Satu tahun tingkat pertama SMP berlalu dengan aktif mengikuti, baik kegiatan belajar mengajar maupun ekstra kurikuler. Gendong tangan 2 bulan ke sekolah karena bahu bergeser tidak menyurutkan semangat untuk tetap bersinergi.
Menabung selama 9 bulan pun sudah memperlihatkan hasil, bisa beli sepeda BMX bekas balapan, 70 ribu. Ya, waktu itu lomba BMX cross lagi viral di Kota Solok, teman di SMP ada yang jadi atlit BMX cross ini. Setelah punya sepeda agak menambah sedikit mobilitas, kesekolah tidak lagi jalan kaki, juga bisa berenang ke danau singkarak 16 km dari Kota Solok, yang kalau tidak ada sepeda mungkin tidak akan terjejak, hemat budget.
Setelah tangan saya mulai sembuh, nenek sudah mulai kembali ke kampung, hanya awal bulan pas ambil pensiun, nenek menemani agak seminggu. Mama juga paling turun gunung sekali sebulan, antar beras, bayar kontrakan dan kasih belanja. Saya tidak ingat berapa saya dikasih belanja di SMP, yang saya ingat masih bisa beli sarapan nasi goreng tiap pagi dikantin sekolah samping mushalla, 2500 rupiah sudah pakai telor kocok yang di sirsir. Juga setiap minggu sehabis latihan pramuka masih bisa makan tahu bakso depan SMP.
Dikelas pun cukup bisa mengikuti, naik ke kelas dua juara tiga, mama tersenyum waktu itu, terbukti anak daerah terisolir bisa bersaing. Teman Maulidawati, Merry dan Indra Kadican menjadi partner bersaing dan teman bersama belajar waktu itu. Juga anak gantung Ciri, Oon Kurnia, sekarang wakapolsek muara Panas, Solok, jadi teman bermain dan mandi-mandi di batang lembang.
Waktu itu masih ada sistem kelas unggulan, semua para juara di kelas satu dikumpulkan dalam satu kelas, 2B. Dikelas ada Hendri Umar, Susi Nofrita, yang kelak menjadi pasangan terpilih dari Kota Solok masuk SMA Taruna Nusantara magelang, sekolah unggulan para pemimpin. Ada Arsyaf Mursalina, Lili dan Zendri Dovira, yang sudah sangat lancar cas cis cus bahasa inggris. Maulidawati, teman saya dari kelas 1-i, teman sebangku Saya Yudha Dwinanda, anak ibu guru tinggal di Tanah Garam. Dan beberapa para unggulan lainnya yang saya sudah tidak ingat.
Dikelas dua mulai secara intens berkumpul, belajar, bersaing dan berteman dengan para juara.

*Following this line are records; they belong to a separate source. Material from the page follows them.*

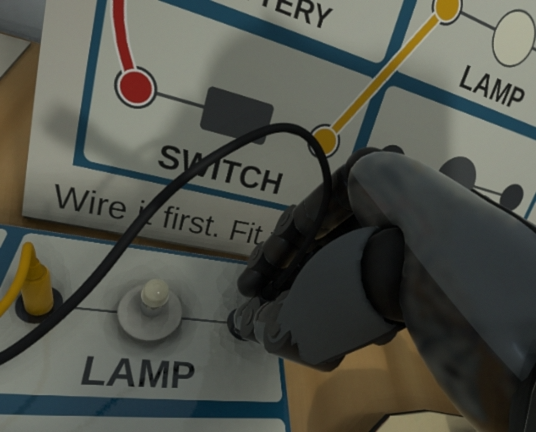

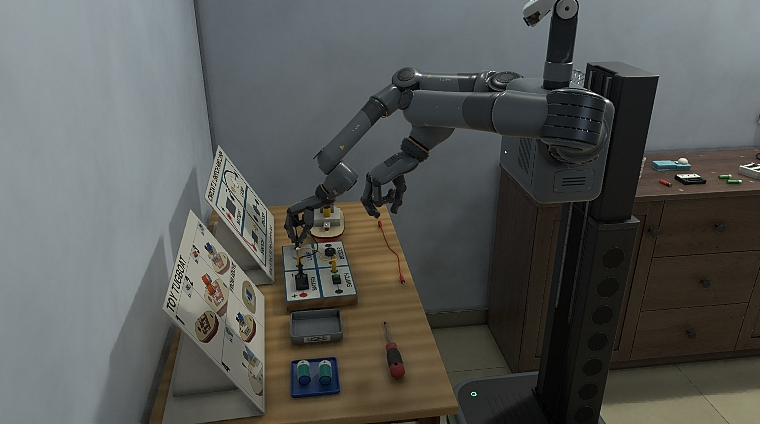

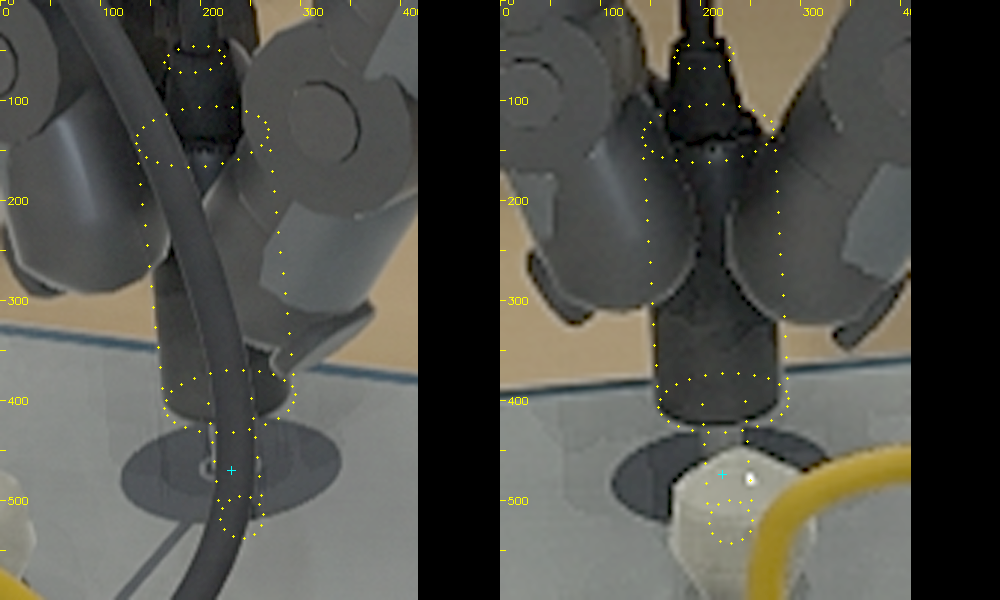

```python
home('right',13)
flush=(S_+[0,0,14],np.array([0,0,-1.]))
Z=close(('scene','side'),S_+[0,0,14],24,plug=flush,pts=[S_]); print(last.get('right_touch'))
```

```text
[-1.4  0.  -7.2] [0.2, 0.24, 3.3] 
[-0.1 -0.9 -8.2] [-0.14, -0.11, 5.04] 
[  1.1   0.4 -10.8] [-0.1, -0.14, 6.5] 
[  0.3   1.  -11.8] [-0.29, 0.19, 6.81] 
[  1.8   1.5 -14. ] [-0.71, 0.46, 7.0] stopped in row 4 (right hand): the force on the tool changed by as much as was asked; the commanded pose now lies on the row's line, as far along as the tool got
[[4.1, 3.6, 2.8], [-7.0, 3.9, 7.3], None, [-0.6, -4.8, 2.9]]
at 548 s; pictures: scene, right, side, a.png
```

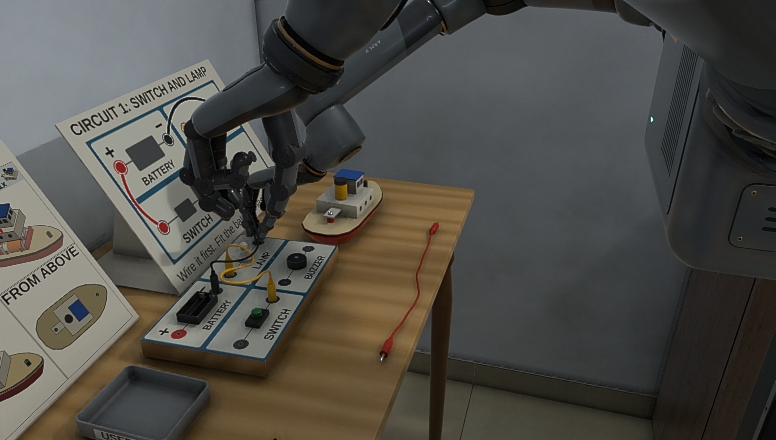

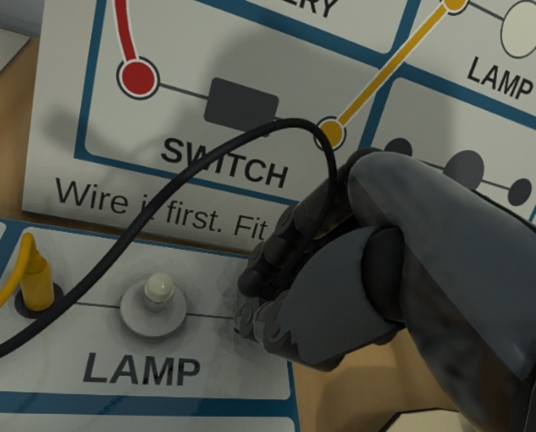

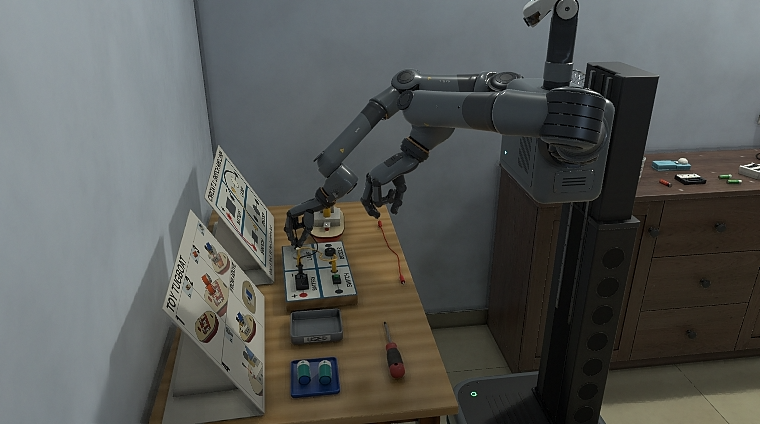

Awalnya keteran, bagaimanapun kualitas pendidikan daerah terisolir dan kota tidaklah sama, memang nem tertinggi dikecamatan, dan sudah di gembleng penyesuaian dikelas satu dengan hasil maksimal, speed teman-teman di awal kelas dua ini tetap satu step didepan.
Mulai kelas dua, pergaulan mulai berkembang pula. Saya ingat komen mama waktu saya infokan saya masuk kelas unggul dikelas 2. “Pokoknya yang terbaik aja bang, pasti bisa”. Kelas dua akan ada beberapa moment yang terkenang.
Group 14 Kopassus, Bogor, 10 Oct 2021. #AntarAnak.